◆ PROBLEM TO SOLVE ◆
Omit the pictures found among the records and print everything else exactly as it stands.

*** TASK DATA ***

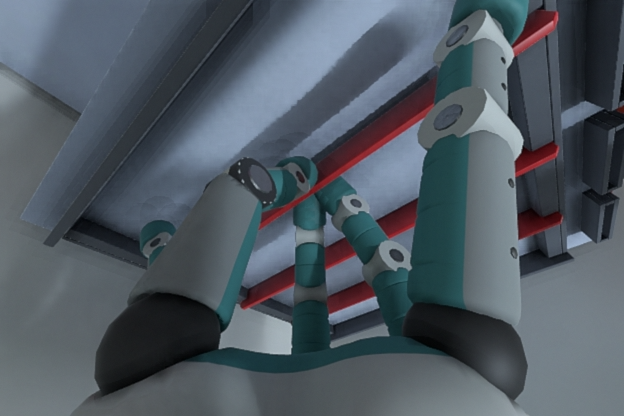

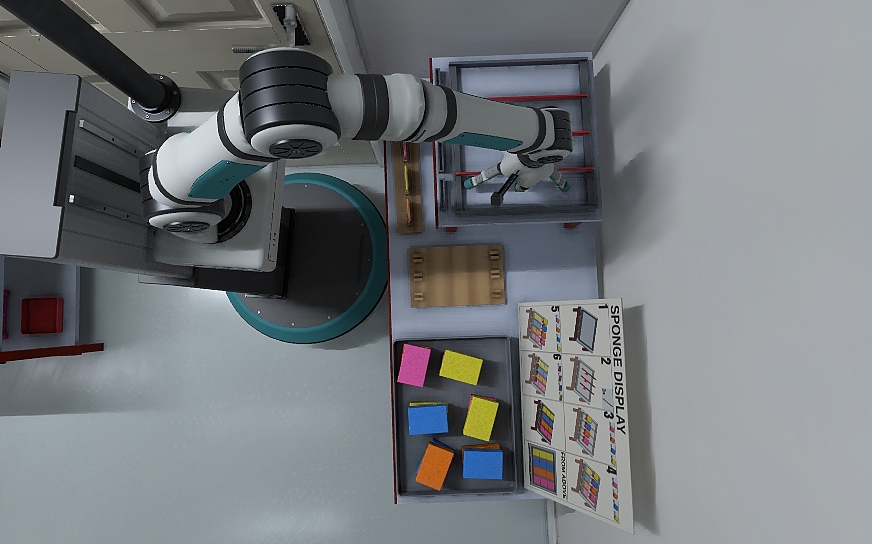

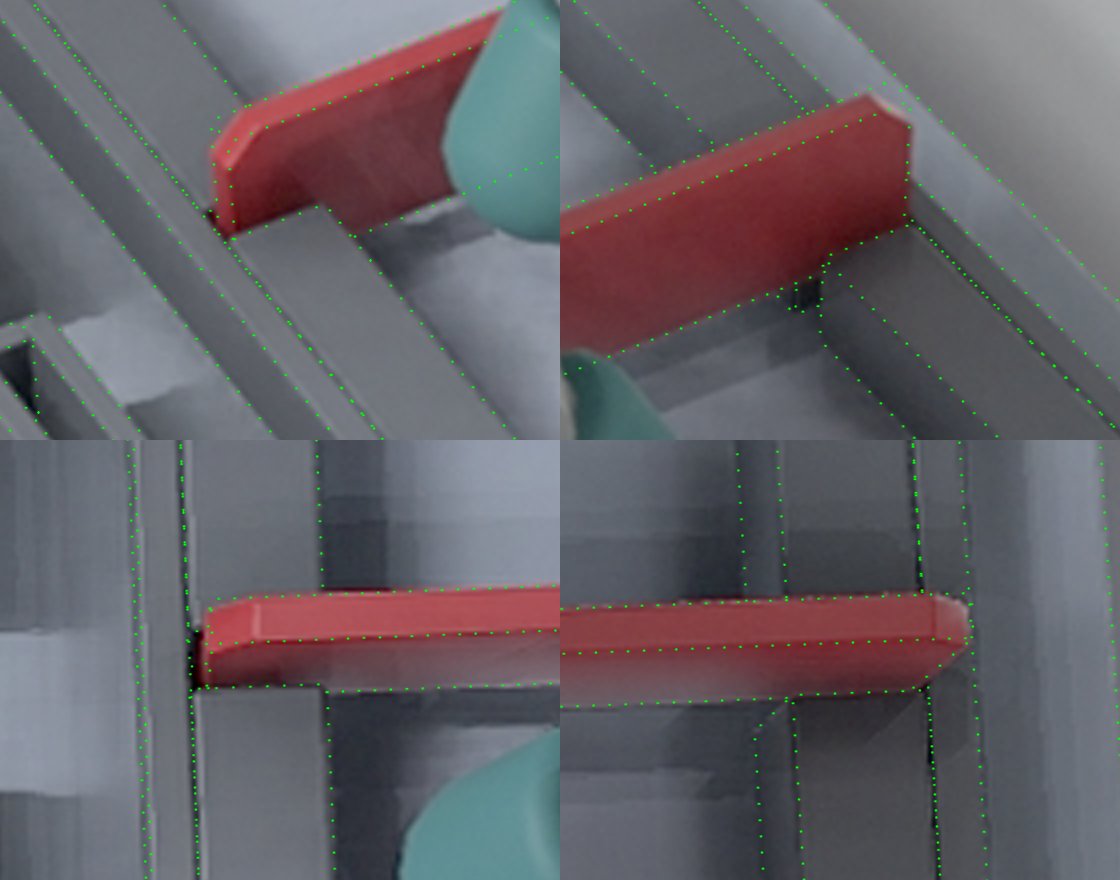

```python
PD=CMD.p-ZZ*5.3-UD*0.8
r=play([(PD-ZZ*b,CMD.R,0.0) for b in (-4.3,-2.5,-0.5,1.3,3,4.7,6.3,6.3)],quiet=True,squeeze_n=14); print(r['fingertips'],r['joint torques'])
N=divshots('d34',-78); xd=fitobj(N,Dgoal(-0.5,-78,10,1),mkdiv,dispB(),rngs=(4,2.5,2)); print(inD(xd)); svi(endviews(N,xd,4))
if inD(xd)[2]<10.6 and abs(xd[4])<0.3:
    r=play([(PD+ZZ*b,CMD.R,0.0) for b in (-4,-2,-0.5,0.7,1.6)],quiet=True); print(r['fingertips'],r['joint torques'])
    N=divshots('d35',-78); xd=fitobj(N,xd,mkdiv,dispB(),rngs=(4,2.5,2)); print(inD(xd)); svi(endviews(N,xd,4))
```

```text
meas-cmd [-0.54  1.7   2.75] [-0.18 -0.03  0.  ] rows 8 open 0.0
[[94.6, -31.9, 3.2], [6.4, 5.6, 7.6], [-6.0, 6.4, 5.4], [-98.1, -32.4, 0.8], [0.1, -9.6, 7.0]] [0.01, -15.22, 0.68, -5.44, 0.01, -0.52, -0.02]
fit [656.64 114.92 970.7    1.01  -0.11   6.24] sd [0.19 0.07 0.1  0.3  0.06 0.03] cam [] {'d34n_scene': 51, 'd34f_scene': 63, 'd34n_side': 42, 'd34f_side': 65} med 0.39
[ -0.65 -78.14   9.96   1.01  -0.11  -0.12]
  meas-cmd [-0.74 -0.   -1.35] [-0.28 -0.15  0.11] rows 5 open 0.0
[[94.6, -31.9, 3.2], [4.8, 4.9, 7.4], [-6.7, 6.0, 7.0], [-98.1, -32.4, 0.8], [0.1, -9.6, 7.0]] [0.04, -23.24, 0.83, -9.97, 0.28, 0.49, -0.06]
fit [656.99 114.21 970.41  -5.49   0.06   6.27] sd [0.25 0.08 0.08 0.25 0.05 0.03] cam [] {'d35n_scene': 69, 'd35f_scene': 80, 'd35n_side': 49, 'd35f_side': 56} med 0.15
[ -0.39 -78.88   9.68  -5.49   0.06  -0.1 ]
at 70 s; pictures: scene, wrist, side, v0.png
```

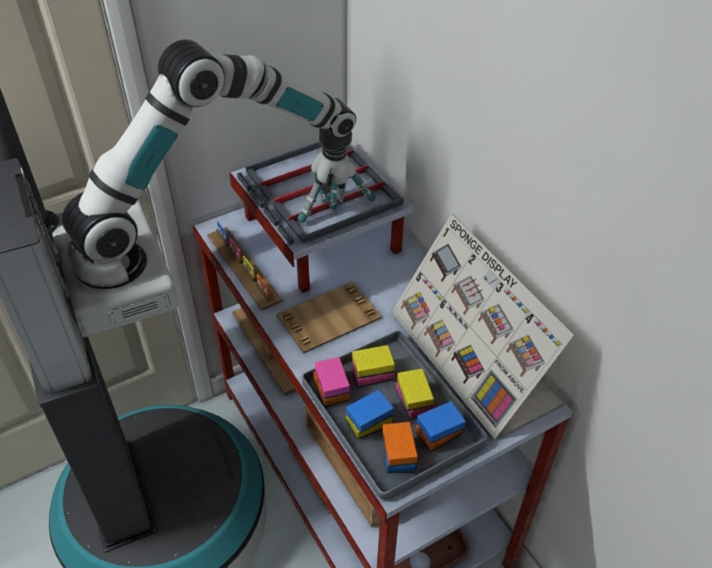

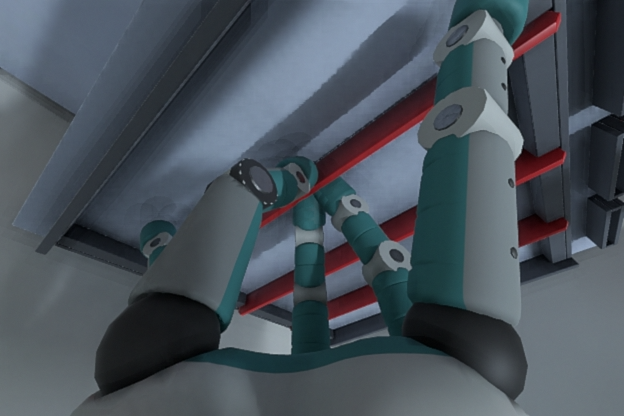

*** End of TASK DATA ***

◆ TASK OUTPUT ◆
```python
PD=CMD.p-ZZ*5.3-UD*0.8
r=play([(PD-ZZ*b,CMD.R,0.0) for b in (-4.3,-2.5,-0.5,1.3,3,4.7,6.3,6.3)],quiet=True,squeeze_n=14); print(r['fingertips'],r['joint torques'])
N=divshots('d34',-78); xd=fitobj(N,Dgoal(-0.5,-78,10,1),mkdiv,dispB(),rngs=(4,2.5,2)); print(inD(xd)); svi(endviews(N,xd,4))
if inD(xd)[2]<10.6 and abs(xd[4])<0.3:
    r=play([(PD+ZZ*b,CMD.R,0.0) for b in (-4,-2,-0.5,0.7,1.6)],quiet=True); print(r['fingertips'],r['joint torques'])
    N=divshots('d35',-78); xd=fitobj(N,xd,mkdiv,dispB(),rngs=(4,2.5,2)); print(inD(xd)); svi(endviews(N,xd,4))
```

```text
meas-cmd [-0.54  1.7   2.75] [-0.18 -0.03  0.  ] rows 8 open 0.0
[[94.6, -31.9, 3.2], [6.4, 5.6, 7.6], [-6.0, 6.4, 5.4], [-98.1, -32.4, 0.8], [0.1, -9.6, 7.0]] [0.01, -15.22, 0.68, -5.44, 0.01, -0.52, -0.02]
fit [656.64 114.92 970.7    1.01  -0.11   6.24] sd [0.19 0.07 0.1  0.3  0.06 0.03] cam [] {'d34n_scene': 51, 'd34f_scene': 63, 'd34n_side': 42, 'd34f_side': 65} med 0.39
[ -0.65 -78.14   9.96   1.01  -0.11  -0.12]
  meas-cmd [-0.74 -0.   -1.35] [-0.28 -0.15  0.11] rows 5 open 0.0
[[94.6, -31.9, 3.2], [4.8, 4.9, 7.4], [-6.7, 6.0, 7.0], [-98.1, -32.4, 0.8], [0.1, -9.6, 7.0]] [0.04, -23.24, 0.83, -9.97, 0.28, 0.49, -0.06]
fit [656.99 114.21 970.41  -5.49   0.06   6.27] sd [0.25 0.08 0.08 0.25 0.05 0.03] cam [] {'d35n_scene': 69, 'd35f_scene': 80, 'd35n_side': 49, 'd35f_side': 56} med 0.15
[ -0.39 -78.88   9.68  -5.49   0.06  -0.1 ]
at 70 s; pictures: scene, wrist, side, v0.png
```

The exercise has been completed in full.